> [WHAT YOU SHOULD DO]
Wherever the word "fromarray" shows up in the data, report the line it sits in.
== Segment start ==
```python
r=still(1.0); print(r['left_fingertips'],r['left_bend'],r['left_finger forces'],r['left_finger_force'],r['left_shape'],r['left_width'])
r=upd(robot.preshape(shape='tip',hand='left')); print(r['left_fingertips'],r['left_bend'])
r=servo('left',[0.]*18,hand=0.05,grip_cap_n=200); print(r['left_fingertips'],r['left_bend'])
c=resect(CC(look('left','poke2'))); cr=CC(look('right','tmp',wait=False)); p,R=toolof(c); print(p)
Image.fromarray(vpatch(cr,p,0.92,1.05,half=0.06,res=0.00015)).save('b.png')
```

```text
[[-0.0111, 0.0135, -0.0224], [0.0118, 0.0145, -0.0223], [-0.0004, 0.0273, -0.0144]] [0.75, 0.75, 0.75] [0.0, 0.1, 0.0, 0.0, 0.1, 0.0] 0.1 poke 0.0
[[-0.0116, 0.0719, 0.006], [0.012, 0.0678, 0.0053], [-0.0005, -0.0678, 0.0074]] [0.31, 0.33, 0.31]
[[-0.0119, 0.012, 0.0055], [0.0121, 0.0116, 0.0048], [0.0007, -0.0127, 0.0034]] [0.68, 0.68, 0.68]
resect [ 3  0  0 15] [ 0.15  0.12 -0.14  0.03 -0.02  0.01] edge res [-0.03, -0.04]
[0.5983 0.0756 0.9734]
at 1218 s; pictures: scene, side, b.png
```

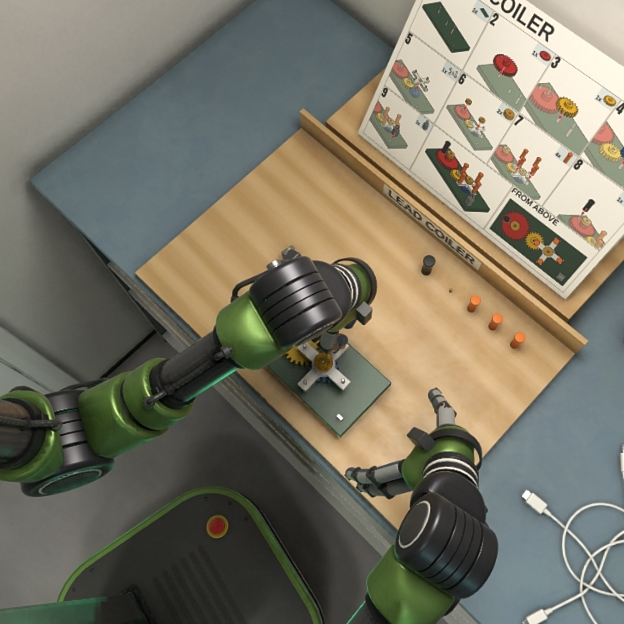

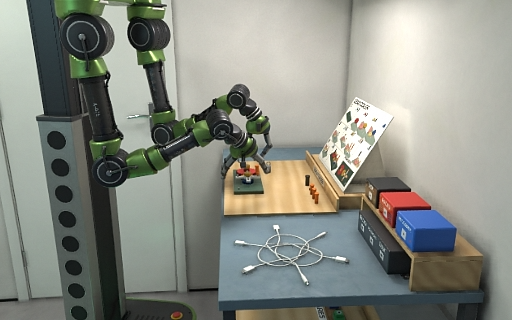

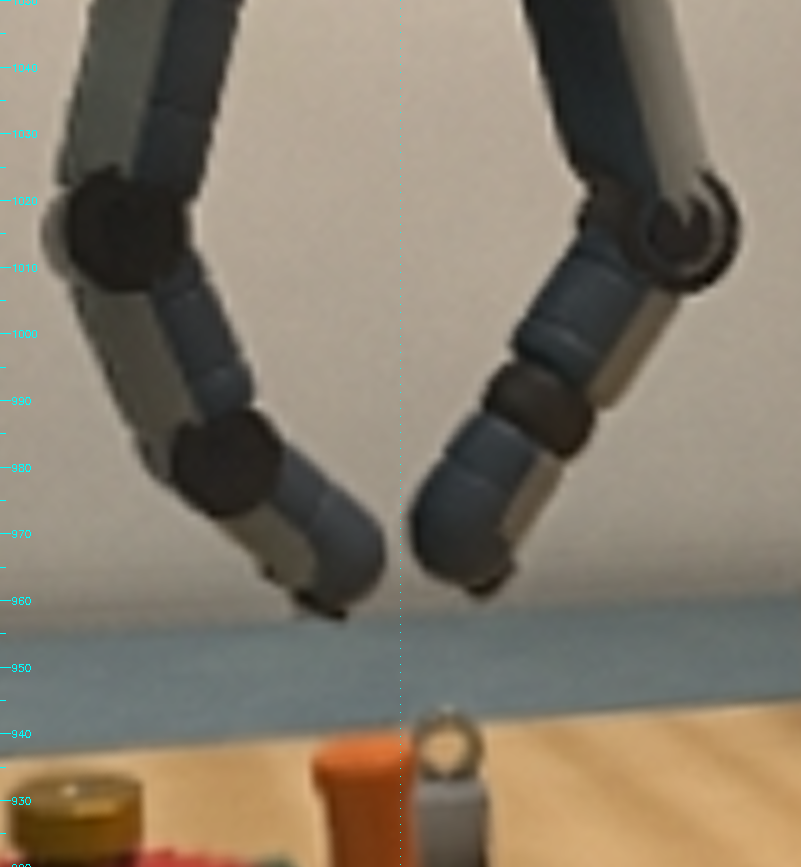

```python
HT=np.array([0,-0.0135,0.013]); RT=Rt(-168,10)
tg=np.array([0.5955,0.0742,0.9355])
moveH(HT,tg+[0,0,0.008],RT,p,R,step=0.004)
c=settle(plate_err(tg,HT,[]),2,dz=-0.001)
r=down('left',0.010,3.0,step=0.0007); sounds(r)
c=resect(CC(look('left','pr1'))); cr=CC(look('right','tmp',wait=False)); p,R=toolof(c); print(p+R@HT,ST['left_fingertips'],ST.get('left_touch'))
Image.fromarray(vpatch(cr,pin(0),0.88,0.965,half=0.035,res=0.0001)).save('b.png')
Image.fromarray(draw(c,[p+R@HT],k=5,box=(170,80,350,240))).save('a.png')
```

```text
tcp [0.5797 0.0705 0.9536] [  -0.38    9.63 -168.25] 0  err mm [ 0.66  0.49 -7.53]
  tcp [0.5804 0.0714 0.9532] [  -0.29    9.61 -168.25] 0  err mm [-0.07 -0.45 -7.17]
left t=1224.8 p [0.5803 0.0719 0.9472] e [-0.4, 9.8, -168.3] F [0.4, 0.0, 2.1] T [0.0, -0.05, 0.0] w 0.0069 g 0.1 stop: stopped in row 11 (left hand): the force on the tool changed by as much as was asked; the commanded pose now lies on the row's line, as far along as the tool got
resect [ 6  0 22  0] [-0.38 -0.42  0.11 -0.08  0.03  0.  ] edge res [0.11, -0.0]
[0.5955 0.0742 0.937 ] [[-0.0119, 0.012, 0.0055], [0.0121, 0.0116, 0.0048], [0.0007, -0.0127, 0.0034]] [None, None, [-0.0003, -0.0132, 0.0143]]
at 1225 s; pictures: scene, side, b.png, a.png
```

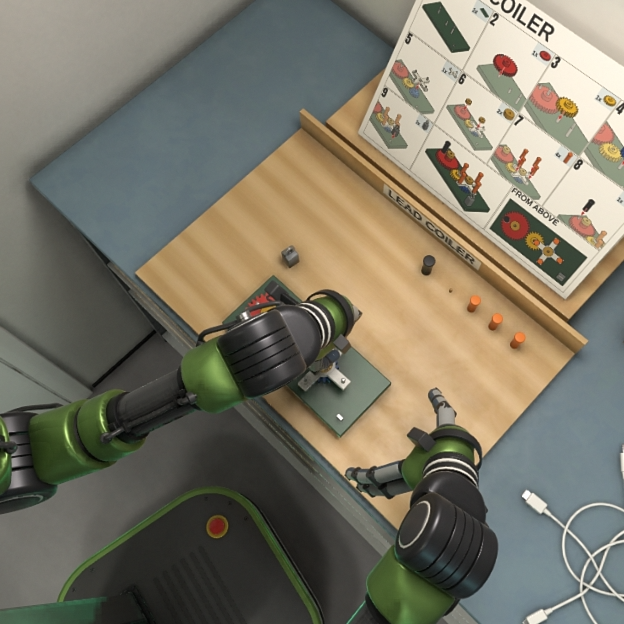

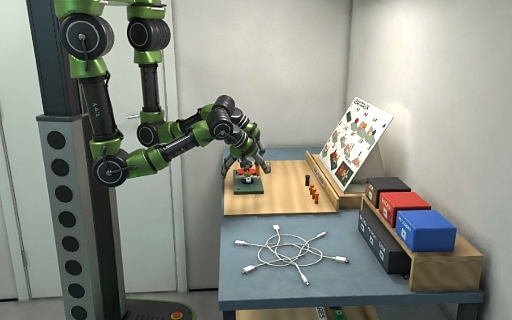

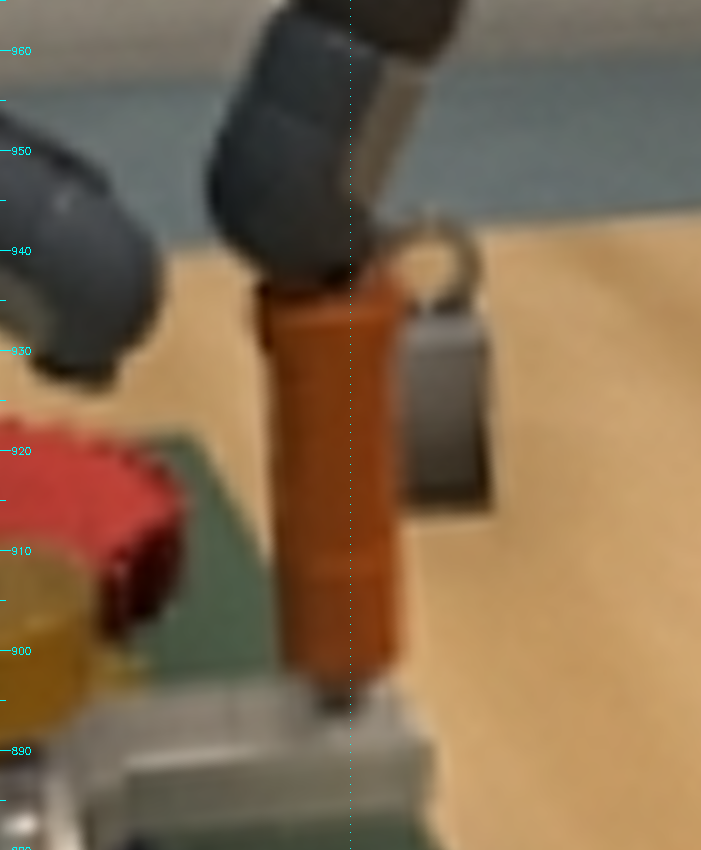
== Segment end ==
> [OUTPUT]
Image.fromarray(vpatch(cr,p,0.92,1.05,half=0.06,res=0.00015)).save('b.png')
Image.fromarray(vpatch(cr,pin(0),0.88,0.965,half=0.035,res=0.0001)).save('b.png')
Image.fromarray(draw(c,[p+R@HT],k=5,box=(170,80,350,240))).save('a.png')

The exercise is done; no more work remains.